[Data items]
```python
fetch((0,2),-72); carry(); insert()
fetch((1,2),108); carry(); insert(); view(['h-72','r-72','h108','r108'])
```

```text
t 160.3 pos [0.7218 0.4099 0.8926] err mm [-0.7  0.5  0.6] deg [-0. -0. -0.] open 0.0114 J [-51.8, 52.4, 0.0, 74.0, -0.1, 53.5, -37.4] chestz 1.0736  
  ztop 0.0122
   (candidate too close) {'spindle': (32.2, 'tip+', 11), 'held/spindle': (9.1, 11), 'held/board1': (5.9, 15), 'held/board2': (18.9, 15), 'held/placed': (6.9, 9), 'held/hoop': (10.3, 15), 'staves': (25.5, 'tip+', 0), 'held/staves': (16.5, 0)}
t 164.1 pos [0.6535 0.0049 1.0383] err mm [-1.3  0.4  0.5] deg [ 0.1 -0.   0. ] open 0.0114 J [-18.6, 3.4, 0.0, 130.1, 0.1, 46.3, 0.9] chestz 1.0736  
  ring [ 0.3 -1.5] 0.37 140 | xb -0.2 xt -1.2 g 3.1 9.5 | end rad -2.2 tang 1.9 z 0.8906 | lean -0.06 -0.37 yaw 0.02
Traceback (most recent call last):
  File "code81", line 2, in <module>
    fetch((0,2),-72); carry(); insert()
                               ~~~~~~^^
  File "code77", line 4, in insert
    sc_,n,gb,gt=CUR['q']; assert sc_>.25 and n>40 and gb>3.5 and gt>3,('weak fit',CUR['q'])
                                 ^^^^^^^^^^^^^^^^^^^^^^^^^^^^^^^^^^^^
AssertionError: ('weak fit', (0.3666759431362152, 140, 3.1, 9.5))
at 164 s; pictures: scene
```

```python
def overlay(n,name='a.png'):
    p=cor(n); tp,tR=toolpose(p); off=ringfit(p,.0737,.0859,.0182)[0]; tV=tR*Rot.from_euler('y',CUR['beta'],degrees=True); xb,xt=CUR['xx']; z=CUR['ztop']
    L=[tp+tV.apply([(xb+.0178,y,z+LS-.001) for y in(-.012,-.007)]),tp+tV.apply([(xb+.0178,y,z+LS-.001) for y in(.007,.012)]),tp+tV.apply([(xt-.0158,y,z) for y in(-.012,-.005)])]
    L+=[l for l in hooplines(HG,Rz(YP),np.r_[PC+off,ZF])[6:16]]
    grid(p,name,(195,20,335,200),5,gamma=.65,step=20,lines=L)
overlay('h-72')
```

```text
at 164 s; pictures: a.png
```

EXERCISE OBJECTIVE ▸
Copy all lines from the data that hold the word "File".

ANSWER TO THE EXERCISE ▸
  File "code81", line 2, in <module>
  File "code77", line 4, in insert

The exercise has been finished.